Los análogos de GLP-1 y GIP (como semaglutida y tirzepatida) han transformado el tratamiento médico de la obesidad y la resistencia a la insulina. Sin embargo, al alcanzar el peso objetivo y suspender el medicamento, surge un desafío común: la adaptación metabólica. Al retirar el fármaco que retrasaba el vaciamiento gástrico y regulaba el apetito central, el hambre regresa. Sin una estrategia nutricional clara, la reganancia de peso puede ocurrir con rapidez.
1. La Fisiopatología de la Reganancia de Peso
Recuperar peso tras una pérdida rápida no es un fallo de voluntad; responde a mecanismos compensatorios conocidos como termogénesis adaptativa:
Aumento de Grelina
Al suspender el medicamento, el estómago eleva la secreción de grelina (hormona que estimula el apetito) para intentar recuperar la masa grasa perdida.
Menor Gasto Calórico Basal
Tras semanas o meses de déficit calórico, el cuerpo se vuelve más eficiente y quema menos calorías en reposo para realizar las mismas funciones biológicas.
Vías Metabólicas al Concluir Terapias con Incretinas
Diferencias biológicas entre suspender sin plan nutricional y seguir un protocolo de desmonte médico estructurado.
Retiro sin Plan Estructurado
- Apetito desregulado: El hambre reaparece con fuerza por aumento reactivo de grelina.

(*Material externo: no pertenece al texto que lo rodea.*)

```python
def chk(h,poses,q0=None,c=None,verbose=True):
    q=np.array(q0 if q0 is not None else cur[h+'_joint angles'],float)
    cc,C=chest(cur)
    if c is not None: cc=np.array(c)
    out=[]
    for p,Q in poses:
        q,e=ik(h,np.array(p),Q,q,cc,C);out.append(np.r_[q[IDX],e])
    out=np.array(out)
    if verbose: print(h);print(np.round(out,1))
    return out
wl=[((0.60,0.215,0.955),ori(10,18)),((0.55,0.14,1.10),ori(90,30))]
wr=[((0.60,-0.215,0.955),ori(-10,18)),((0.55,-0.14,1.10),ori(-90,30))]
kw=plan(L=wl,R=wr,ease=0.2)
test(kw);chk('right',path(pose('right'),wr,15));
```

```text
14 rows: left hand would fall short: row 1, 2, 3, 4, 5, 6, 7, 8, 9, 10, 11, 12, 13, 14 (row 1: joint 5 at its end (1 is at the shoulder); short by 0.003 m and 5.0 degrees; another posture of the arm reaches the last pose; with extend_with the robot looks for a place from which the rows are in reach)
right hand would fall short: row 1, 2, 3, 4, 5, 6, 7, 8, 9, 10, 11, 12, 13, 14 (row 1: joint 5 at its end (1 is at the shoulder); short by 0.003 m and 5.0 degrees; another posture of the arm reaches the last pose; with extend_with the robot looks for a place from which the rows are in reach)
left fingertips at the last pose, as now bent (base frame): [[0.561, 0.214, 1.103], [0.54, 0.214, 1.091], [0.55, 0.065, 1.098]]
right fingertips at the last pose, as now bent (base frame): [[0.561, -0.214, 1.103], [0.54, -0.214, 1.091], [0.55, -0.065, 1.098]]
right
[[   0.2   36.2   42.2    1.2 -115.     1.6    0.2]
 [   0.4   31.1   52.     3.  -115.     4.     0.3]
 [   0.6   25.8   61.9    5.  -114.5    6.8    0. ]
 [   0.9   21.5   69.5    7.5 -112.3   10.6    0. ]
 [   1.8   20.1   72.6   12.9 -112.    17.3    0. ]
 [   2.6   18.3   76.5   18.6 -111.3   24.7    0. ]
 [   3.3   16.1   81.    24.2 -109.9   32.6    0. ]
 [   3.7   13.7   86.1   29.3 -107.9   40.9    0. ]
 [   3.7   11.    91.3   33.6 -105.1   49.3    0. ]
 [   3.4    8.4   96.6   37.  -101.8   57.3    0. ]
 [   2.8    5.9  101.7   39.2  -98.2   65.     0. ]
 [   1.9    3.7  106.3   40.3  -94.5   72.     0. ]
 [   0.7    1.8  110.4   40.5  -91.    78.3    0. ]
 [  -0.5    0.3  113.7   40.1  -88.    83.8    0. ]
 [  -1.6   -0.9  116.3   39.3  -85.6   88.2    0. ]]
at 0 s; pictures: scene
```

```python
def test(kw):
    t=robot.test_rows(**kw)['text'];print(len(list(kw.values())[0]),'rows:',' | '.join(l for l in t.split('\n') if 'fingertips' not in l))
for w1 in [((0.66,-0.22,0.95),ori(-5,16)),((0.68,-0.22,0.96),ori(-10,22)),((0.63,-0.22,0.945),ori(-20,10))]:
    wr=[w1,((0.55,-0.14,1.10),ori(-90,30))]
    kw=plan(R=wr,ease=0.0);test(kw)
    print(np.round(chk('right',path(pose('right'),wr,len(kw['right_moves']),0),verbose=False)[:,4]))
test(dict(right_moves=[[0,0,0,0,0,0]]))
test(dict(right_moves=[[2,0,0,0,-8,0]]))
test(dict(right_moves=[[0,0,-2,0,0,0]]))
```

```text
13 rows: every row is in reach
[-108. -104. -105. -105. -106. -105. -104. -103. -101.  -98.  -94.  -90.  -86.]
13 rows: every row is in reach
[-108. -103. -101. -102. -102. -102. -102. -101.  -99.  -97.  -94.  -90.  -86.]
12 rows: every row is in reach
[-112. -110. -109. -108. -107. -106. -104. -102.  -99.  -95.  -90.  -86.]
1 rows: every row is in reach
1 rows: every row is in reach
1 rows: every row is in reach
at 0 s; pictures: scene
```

- Pérdida de masa muscular: Caída del gasto calórico basal si no hubo estímulo de fuerza.
- Fluctuaciones glucémicas: Picos rápidos de glucosa seguidos de hambre prematura.
Protocolo Nutricional COE
- Ajuste proteico: Ingesta calculada para estimular la saciedad intestinal natural (CCK/PYY).
- Protección muscular: Prescripción de fuerza adaptada para sostener el tejido metabólicamente activo.
- Secuencia en el plato: Fibra y aminoácidos primero para atenuar las curvas glucémicas postprandiales.
2. Preservar la Masa Muscular: El Motor del Metabolismo
El tejido muscular es el principal responsable de la captación de glucosa en el cuerpo y del mantenimiento de la tasa metabólica basal. Si durante el tratamiento farmacológico se pierde masa muscular, el gasto energético diario disminuye:
- Consumo proteico adecuado: Mantener una ingesta de 1.4 a 1.8 gramos de proteína por kilo de peso ayuda a sostener el tejido magro y prolongar la saciedad entre comidas.
- Estímulo de fuerza progresivo: El entrenamiento muscular con sobrecarga adaptada envía a la célula la señal biológica de conservar las fibras musculares en lugar de degradarlas.
3. Secuencia de Alimentos para Mantener la Saciedad
Sin el fármaco ralentizando el vaciado del estómago, la absorción de carbohidratos refinados es más veloz:
Estrategia práctica: Iniciar la comida con la porción de ensalada o vegetales, continuar con las proteínas y grasas saludables, y consumir los carbohidratos complejos al final. Esta secuencia genera una digestión más gradual y reduce las caídas bruscas de energía.